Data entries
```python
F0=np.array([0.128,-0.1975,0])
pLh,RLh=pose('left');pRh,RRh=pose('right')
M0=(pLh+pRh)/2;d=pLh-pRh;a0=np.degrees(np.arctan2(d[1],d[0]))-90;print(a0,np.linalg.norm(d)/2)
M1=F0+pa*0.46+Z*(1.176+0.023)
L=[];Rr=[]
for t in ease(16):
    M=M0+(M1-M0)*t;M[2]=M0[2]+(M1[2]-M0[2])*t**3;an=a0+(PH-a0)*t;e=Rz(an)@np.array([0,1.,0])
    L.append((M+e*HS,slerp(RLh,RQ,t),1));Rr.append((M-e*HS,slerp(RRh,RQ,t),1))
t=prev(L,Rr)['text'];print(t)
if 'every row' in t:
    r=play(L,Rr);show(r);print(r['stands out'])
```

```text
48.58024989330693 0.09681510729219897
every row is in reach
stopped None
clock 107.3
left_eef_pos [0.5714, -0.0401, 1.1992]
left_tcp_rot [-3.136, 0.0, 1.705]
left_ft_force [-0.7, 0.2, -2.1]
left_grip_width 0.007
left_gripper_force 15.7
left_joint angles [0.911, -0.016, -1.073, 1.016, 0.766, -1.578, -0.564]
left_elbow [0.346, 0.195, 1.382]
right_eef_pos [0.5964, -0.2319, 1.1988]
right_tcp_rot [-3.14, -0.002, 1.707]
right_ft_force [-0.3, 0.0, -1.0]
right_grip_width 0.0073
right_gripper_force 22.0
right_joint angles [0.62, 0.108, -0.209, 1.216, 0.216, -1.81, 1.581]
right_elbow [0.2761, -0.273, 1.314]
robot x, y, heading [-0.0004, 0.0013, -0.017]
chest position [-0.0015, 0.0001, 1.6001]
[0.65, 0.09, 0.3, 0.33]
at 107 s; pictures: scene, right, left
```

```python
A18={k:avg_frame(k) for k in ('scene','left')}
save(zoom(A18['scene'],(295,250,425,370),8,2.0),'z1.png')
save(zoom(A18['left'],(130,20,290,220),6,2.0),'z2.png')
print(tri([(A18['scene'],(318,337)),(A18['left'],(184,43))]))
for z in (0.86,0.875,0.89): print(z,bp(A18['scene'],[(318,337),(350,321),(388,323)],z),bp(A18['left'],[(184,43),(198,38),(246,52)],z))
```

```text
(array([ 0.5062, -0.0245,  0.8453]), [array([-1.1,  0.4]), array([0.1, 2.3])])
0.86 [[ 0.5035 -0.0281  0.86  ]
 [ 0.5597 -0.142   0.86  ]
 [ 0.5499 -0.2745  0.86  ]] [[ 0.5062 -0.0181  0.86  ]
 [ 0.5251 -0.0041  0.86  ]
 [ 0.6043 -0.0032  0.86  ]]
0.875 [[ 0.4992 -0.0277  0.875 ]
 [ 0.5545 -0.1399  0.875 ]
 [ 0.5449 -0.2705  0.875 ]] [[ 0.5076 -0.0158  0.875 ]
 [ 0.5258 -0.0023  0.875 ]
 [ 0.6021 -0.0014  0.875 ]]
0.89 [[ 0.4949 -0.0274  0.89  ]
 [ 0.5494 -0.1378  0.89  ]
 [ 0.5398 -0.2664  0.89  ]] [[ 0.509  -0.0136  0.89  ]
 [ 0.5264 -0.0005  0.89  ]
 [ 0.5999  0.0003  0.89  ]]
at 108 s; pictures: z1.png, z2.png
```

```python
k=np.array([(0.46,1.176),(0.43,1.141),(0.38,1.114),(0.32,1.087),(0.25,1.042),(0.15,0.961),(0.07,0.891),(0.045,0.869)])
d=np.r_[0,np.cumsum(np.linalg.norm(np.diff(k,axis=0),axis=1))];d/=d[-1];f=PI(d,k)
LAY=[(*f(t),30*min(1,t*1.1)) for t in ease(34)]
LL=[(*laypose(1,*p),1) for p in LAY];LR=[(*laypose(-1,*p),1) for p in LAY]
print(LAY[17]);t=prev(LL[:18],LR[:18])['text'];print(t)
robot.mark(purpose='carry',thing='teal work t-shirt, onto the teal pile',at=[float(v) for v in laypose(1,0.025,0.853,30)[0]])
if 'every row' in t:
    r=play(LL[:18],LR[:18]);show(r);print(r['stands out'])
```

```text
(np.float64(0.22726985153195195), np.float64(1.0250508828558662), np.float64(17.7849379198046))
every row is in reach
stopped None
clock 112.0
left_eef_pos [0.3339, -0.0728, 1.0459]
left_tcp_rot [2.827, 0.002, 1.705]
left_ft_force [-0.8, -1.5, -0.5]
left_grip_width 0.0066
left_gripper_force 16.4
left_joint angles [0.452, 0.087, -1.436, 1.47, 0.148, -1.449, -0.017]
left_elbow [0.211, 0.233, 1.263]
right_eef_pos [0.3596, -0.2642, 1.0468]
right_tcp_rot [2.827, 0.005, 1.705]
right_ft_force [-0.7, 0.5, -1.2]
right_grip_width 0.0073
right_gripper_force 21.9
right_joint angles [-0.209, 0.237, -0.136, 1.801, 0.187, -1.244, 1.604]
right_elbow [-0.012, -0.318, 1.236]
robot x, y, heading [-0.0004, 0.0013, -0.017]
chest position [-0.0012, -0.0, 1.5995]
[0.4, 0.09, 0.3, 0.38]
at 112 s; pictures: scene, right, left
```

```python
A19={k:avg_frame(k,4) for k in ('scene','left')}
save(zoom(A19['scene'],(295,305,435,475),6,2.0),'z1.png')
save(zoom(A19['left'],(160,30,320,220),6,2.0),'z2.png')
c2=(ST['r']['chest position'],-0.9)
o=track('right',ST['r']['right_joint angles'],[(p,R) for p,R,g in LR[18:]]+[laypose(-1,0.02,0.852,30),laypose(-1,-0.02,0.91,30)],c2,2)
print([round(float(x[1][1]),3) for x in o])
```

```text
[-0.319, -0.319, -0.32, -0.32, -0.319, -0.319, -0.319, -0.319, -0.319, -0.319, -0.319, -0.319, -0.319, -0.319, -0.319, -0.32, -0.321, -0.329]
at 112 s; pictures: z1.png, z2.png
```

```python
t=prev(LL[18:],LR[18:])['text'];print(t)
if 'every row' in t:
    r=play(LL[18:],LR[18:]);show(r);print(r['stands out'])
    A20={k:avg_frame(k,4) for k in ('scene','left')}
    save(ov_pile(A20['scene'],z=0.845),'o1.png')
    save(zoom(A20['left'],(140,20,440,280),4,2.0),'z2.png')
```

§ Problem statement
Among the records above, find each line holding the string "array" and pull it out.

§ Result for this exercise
F0=np.array([0.128,-0.1975,0])
    M=M0+(M1-M0)*t;M[2]=M0[2]+(M1[2]-M0[2])*t**3;an=a0+(PH-a0)*t;e=Rz(an)@np.array([0,1.,0])
(array([ 0.5062, -0.0245,  0.8453]), [array([-1.1,  0.4]), array([0.1, 2.3])])
k=np.array([(0.46,1.176),(0.43,1.141),(0.38,1.114),(0.32,1.087),(0.25,1.042),(0.15,0.961),(0.07,0.891),(0.045,0.869)])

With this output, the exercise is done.